Juels’ new book, The Oracle, has much in common with his earlier work. His alter-ego here is a cryptographer working on blockchains and smart contracts. Links to the classical world – in this case, a cult derived from the oracle at Delphi – are provided by an FBI agent and art crime investigator who enlists his help when a rogue smart contract is discovered that offers $10,000 to kill an archeology professor, soon followed by a second contract offering $700,000 for a list of seven targets. Soon afterwards, our protagonist discovers he’s first on that list, and he has only a few days to figure out who wrote the code and save his own life. That quest also includes helping the FBI agent track down some Delphian artifacts that we learn from flashbacks to classical times were removed from the oracle’s temple and hidden.

The Delphi oracle, Juels writes, “revealed divine truth in response to human questions”. The oracles his cryptographer is working on are “a source of truth for questions asked by smart contracts about the real world”. In Juels’ imagining, the rogue assassination contract is issued with trigger words that could be expected to appear in a death announcement. When someone tries to claim the bounty, the smart contract checks news sources for those words, only paying out if it finds them.

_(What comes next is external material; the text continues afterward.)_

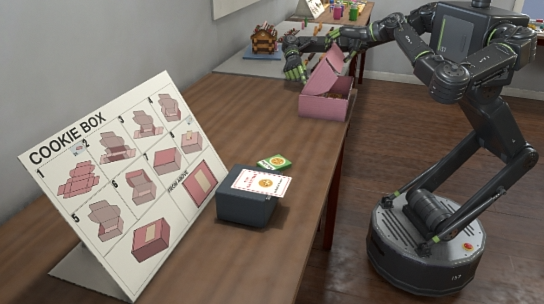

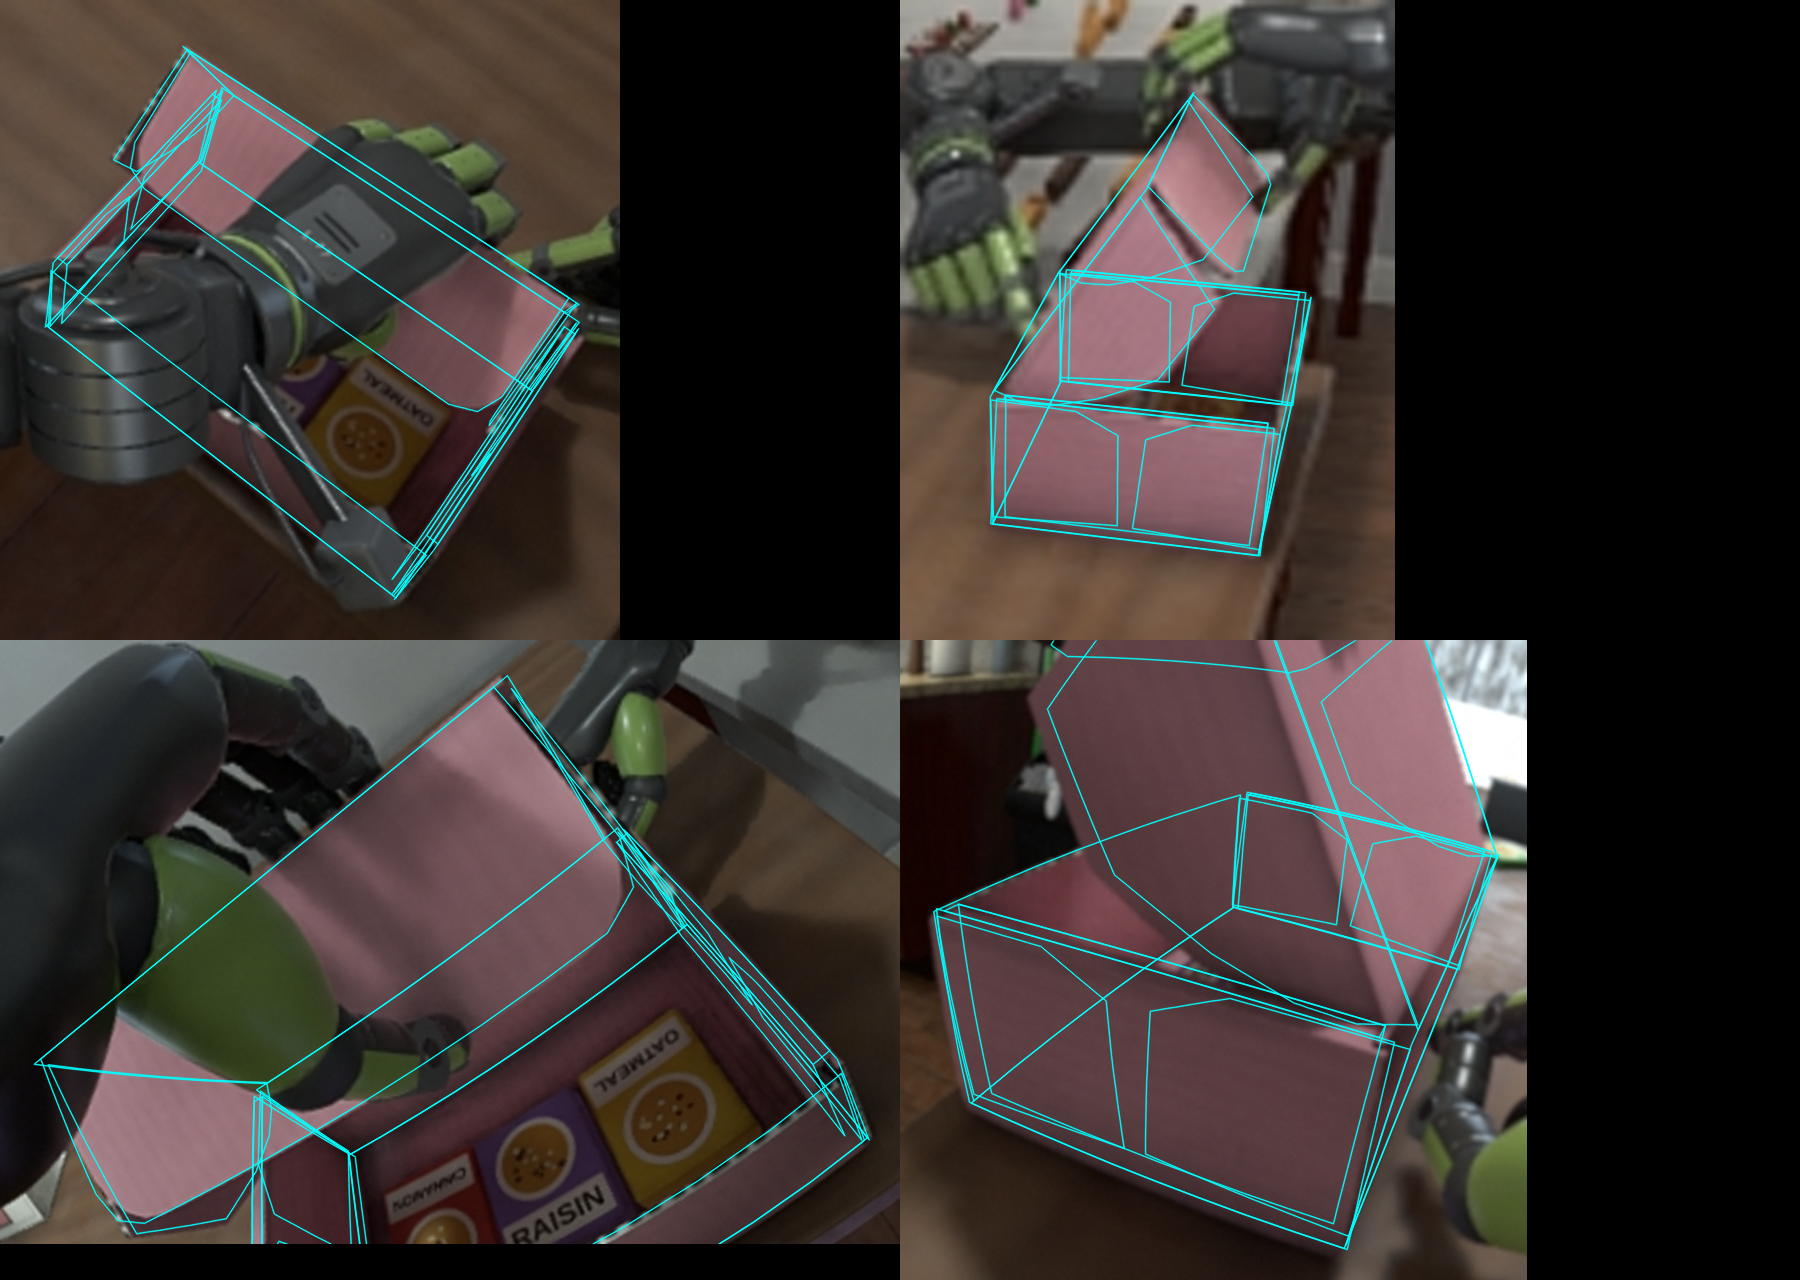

Juels has worked hard to make the details of both classical and cryptographic worlds comprehensible. They remain stubbornly complex, but you can follow the story easily enough even if you panic at the thought of math.

The tension is real, both within and without the novel. Juels’ idea is credible enough that it’s a relief when he says the contracts as described are not feasible with today’s technology, and may never become so (perhaps especially because the fictional criminal smart contract is written in flawless computer code). The related paper also notes that some details of their scheme have been left out so as not to enable others to create these rogue contracts for real. Whew. For now.